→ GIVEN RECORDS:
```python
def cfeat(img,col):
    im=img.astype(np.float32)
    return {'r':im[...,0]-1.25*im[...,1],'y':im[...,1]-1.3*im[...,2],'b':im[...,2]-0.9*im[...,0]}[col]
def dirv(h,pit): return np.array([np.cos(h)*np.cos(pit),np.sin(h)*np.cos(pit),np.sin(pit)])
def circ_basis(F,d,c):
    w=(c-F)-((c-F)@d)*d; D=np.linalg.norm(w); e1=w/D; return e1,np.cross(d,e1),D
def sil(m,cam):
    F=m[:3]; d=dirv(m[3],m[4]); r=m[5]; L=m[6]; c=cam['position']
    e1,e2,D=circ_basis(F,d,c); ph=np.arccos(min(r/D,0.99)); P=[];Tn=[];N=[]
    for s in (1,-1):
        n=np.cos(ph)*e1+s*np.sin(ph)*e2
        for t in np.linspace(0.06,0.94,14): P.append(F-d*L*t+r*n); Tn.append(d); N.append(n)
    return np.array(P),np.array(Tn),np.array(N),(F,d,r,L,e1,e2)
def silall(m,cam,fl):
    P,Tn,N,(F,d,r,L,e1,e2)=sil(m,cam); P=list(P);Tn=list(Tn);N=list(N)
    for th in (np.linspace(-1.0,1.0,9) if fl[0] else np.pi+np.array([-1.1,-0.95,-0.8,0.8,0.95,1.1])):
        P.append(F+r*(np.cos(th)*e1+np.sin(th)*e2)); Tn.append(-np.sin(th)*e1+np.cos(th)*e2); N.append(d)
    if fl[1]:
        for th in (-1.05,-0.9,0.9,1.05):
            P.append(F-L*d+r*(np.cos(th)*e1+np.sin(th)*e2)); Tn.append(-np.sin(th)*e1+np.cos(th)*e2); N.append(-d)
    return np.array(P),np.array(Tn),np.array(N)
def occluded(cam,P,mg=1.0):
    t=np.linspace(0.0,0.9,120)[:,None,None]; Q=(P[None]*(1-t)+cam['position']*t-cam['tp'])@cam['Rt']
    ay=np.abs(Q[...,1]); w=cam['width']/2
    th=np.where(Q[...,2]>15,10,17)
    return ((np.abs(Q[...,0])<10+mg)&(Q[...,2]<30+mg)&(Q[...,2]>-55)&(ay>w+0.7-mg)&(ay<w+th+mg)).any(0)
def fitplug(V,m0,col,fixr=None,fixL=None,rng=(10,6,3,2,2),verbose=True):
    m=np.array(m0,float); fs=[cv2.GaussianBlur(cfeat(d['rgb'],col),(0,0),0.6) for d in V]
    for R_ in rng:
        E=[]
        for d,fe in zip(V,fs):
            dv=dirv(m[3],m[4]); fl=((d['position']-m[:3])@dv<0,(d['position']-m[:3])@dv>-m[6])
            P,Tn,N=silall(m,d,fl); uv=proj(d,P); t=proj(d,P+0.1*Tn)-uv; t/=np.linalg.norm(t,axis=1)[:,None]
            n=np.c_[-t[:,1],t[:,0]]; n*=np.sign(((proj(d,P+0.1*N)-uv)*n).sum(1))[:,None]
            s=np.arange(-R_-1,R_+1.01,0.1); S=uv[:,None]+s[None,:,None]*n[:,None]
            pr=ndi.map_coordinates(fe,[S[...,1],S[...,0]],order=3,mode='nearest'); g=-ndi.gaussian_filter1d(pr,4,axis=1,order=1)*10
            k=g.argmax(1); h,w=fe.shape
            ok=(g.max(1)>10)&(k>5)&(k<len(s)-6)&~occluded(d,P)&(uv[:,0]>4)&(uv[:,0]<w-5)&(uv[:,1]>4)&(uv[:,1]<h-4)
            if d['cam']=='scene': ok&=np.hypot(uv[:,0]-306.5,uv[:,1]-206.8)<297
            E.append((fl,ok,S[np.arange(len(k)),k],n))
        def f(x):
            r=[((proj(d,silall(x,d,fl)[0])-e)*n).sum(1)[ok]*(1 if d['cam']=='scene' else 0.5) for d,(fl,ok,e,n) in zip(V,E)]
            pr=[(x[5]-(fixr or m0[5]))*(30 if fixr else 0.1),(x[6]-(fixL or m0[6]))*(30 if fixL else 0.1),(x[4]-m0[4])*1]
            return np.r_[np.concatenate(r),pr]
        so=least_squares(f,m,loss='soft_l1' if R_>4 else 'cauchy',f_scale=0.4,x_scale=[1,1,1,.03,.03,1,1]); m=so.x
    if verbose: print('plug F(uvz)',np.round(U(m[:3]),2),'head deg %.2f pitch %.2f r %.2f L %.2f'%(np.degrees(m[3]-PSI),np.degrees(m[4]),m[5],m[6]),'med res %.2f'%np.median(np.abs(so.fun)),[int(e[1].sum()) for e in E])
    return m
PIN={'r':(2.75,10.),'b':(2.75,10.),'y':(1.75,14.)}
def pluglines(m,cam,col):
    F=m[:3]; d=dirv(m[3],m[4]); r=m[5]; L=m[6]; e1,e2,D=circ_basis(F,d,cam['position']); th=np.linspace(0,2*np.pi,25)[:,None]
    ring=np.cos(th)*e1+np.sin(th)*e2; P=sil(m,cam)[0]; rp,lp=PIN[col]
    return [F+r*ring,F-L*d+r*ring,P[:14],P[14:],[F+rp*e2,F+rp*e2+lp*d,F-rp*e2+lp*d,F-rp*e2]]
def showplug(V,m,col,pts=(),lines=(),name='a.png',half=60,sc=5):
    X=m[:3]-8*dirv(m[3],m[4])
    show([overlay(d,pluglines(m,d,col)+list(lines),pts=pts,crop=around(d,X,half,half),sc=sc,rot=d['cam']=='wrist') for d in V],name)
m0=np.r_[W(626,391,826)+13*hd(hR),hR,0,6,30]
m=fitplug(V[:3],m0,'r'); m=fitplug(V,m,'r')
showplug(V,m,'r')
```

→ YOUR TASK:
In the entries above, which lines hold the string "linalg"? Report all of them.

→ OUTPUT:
    w=(c-F)-((c-F)@d)*d; D=np.linalg.norm(w); e1=w/D; return e1,np.cross(d,e1),D
            P,Tn,N=silall(m,d,fl); uv=proj(d,P); t=proj(d,P+0.1*Tn)-uv; t/=np.linalg.norm(t,axis=1)[:,None]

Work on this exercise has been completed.